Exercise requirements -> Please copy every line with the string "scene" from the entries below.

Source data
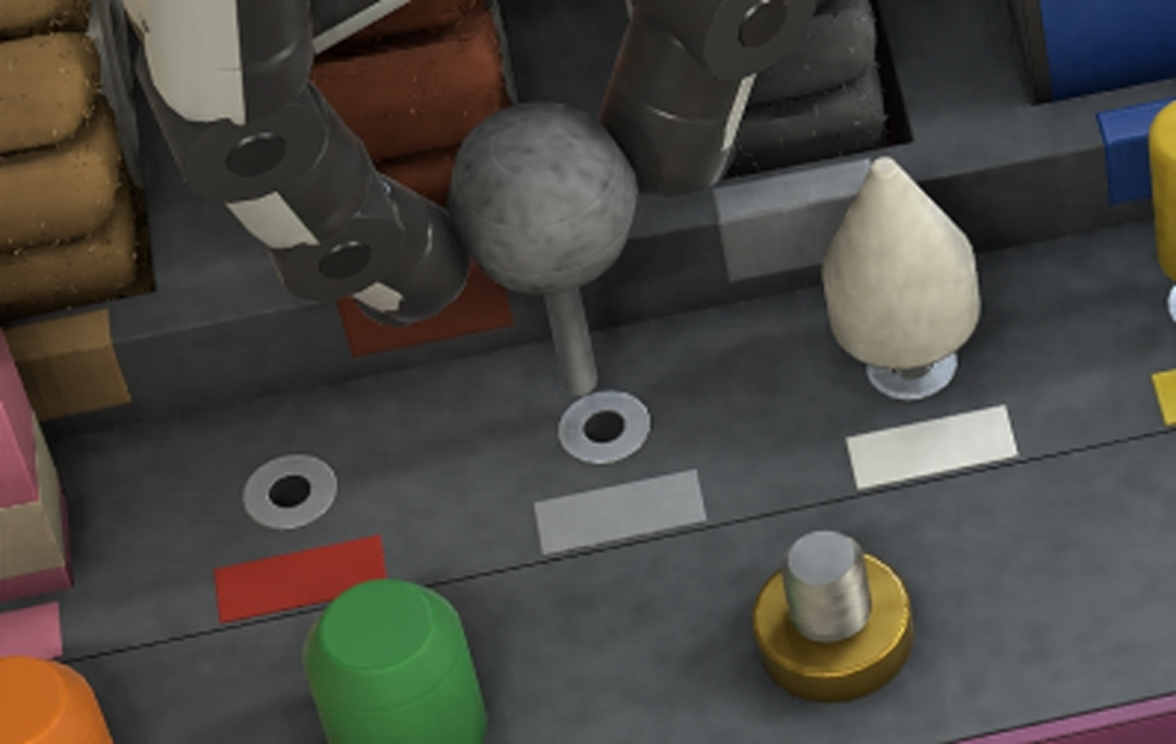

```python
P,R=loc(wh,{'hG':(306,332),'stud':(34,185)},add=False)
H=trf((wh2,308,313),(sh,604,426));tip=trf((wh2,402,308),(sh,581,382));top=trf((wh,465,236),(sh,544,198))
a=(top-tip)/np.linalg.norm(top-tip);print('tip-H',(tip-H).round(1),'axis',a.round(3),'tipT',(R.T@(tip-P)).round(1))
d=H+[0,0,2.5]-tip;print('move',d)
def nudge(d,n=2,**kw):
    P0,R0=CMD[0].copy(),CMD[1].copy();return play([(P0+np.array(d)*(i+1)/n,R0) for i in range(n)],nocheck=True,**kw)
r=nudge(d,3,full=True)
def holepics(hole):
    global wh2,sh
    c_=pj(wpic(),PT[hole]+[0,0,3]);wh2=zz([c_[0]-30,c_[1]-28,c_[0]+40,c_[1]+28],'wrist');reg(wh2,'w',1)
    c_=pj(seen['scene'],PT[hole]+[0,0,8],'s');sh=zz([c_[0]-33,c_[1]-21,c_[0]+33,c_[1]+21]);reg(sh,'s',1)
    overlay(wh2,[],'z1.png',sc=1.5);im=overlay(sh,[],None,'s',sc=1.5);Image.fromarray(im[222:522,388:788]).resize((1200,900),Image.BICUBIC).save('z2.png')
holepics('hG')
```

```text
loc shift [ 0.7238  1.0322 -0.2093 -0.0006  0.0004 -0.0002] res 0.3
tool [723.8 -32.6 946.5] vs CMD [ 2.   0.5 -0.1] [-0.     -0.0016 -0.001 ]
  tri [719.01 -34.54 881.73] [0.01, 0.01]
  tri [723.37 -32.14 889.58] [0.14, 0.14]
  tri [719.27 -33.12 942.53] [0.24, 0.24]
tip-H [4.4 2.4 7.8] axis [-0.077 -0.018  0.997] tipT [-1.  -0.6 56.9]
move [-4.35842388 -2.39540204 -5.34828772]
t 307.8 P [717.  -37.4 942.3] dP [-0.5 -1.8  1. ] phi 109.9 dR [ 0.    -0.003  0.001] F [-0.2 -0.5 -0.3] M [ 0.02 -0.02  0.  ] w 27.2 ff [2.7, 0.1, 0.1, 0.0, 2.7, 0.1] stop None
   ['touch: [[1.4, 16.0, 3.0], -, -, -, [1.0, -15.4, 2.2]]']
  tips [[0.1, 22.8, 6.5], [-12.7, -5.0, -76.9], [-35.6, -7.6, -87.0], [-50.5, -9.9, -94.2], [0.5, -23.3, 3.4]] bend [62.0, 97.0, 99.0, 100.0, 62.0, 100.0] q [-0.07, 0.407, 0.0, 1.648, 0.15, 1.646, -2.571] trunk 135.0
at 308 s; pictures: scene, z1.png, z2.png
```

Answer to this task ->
    c_=pj(seen['scene'],PT[hole]+[0,0,8],'s');sh=zz([c_[0]-33,c_[1]-21,c_[0]+33,c_[1]+21]);reg(sh,'s',1)
at 308 s; pictures: scene, z1.png, z2.png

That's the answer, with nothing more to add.